The participants will be the three Executive Directors and a small group of senior managers (up to 15) whom the Board
considers have a key role to play in the delivery of YouGov's strategic plans. The current three year LTIP is much broader
in scope and includes some 50 managers. A separate new deferred bonus plan will be established for those managers not
participating in the new LTIP. This deferred bonus plan will deliver a portion of their (enhanced) annual bonus in shares
which must be retained for a period of two years and are subject to continued employment.
Awards under the new LTIP will be made in the form of nil-cost options as in the current LTIP. The maximum total number of
shares to be awarded to each participant will be set based on their salary in the year ended 31 July 2015 and the share
price at the start of the plan. These awards will be granted in three equal tranches over FY15 to FY17. Receipt of an award
in each of those years will be dependent upon the achievement of specific and demanding personal targets set for that
individual in the previous financial year.
Vesting of awards will depend on the company achieving stretching targets relating to compound growth in adjusted earnings
per share ("EPS") over the five years ending 31 July 2019 and on improvement in its operating margins.
The 5 year compound growth EPS targets and proportion of awards vesting at each level are set out in the table below. As
this shows, annual EPS growth over the five year period has to exceed 10% in order for any LTIP shares to vest.
5 Year EPS CAGR % of Award vesting
Below 10% Nil
10% 15%
15% 30%
25% 100%
Vesting is also subject to YouGov's average adjusted operating margin being at least 12% over the five year period. This
compares with the expected average of 10 % achieved in the five years ending 31 July 2014. This is designed to focus
management's attention on improving the underlying profitability of the business, in line with its five year plan. If this
underpin condition is not achieved, the shares awarded will not vest. If it is met, then the five year EPS growth
performance will be assessed against the targets set out in the table above.
The new awards (which cover five years) will be made at varying levels to directors and senior managers in terms of
percentage of annual salary, ranging from:
Role Maximum cumulative award after 5 years as % of salary in FY15(1) Maximum No of shares awarded to be granted in three tranches from FY15 - FY17 (2)
CEO 850% 2.1 million
Executive Directors 500% 1.67 million
Senior Managers Between 150% and 250% 3.33 million
Notes
1. The award levels as a percentage of salary are indicative and may be varied by RemCo.
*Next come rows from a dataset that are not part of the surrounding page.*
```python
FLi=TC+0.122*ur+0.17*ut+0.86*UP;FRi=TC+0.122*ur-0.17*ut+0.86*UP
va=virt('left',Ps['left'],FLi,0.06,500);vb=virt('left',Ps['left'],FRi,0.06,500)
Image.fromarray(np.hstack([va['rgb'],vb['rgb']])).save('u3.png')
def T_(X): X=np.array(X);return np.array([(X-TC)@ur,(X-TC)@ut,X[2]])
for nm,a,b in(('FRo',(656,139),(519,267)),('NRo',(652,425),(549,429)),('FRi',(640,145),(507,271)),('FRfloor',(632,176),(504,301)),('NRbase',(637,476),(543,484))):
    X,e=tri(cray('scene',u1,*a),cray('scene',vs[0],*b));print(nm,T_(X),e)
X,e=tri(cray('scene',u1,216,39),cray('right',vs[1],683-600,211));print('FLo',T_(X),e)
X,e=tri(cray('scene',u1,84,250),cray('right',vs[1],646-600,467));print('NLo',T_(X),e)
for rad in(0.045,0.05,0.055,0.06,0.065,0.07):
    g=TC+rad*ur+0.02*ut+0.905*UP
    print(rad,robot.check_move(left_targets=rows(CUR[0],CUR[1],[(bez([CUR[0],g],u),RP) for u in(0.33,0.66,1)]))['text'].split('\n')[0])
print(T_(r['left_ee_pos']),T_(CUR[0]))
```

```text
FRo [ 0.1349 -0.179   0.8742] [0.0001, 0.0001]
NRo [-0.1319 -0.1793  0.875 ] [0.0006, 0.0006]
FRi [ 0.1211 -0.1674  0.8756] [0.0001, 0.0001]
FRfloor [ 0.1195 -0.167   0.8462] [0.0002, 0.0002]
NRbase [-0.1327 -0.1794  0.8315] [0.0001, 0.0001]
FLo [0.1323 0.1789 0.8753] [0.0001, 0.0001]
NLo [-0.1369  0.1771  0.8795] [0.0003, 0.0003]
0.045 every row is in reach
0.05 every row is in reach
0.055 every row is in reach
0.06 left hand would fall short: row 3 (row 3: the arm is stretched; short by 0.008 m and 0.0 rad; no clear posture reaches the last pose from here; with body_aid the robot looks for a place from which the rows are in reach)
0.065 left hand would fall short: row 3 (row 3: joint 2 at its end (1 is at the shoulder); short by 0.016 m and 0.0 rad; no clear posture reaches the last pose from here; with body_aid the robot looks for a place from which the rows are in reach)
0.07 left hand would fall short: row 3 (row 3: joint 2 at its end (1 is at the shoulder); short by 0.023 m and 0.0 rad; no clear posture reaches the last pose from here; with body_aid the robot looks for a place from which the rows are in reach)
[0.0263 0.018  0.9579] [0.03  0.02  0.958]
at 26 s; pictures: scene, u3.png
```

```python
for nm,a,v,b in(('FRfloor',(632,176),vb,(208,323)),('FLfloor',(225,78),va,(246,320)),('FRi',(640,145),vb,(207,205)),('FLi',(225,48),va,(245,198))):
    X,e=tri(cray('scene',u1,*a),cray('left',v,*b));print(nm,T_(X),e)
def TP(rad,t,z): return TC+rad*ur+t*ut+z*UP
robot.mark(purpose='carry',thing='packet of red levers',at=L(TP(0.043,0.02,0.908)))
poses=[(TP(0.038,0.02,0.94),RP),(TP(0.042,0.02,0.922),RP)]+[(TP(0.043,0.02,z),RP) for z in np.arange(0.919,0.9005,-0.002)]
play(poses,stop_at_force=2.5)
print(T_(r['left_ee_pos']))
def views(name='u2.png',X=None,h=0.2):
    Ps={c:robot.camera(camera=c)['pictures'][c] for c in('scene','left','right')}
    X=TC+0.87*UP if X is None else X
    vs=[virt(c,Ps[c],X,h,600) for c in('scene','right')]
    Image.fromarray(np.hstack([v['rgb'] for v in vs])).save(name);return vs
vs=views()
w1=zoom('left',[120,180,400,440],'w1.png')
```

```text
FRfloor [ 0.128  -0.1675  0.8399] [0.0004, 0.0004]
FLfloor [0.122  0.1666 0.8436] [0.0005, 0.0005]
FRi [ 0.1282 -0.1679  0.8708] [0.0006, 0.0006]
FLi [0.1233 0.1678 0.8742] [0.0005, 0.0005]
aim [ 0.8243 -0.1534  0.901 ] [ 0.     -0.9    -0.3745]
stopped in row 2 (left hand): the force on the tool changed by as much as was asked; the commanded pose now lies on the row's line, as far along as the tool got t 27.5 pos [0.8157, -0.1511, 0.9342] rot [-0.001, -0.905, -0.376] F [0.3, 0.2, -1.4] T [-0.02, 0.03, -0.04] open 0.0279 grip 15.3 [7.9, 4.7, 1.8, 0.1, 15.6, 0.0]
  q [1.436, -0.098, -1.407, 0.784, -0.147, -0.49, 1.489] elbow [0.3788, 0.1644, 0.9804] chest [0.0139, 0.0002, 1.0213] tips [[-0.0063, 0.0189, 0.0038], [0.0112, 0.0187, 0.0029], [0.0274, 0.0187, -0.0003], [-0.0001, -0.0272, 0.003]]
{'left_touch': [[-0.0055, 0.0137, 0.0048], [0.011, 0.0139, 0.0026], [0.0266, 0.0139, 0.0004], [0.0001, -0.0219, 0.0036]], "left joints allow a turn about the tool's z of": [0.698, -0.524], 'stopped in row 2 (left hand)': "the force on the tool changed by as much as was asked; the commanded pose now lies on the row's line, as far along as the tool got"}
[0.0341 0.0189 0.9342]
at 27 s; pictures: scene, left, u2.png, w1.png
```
2. The maximum number of shares awarded is based on salaries as at 1 October 2014 and an assumed share price of £1.20 at
the start of the plan and thus may also vary.
The CEO will be entitled to an enhanced award if the share price grows by more than 200% over the five year period. This
additional award (the face value of which equates to 255% of salary) will give the CEO the opportunity to earn a total
share award of 1105% of his annual salary if both the EPS and share price growth targets are achieved in full and he
achieves the goals set for the grant of his personal award.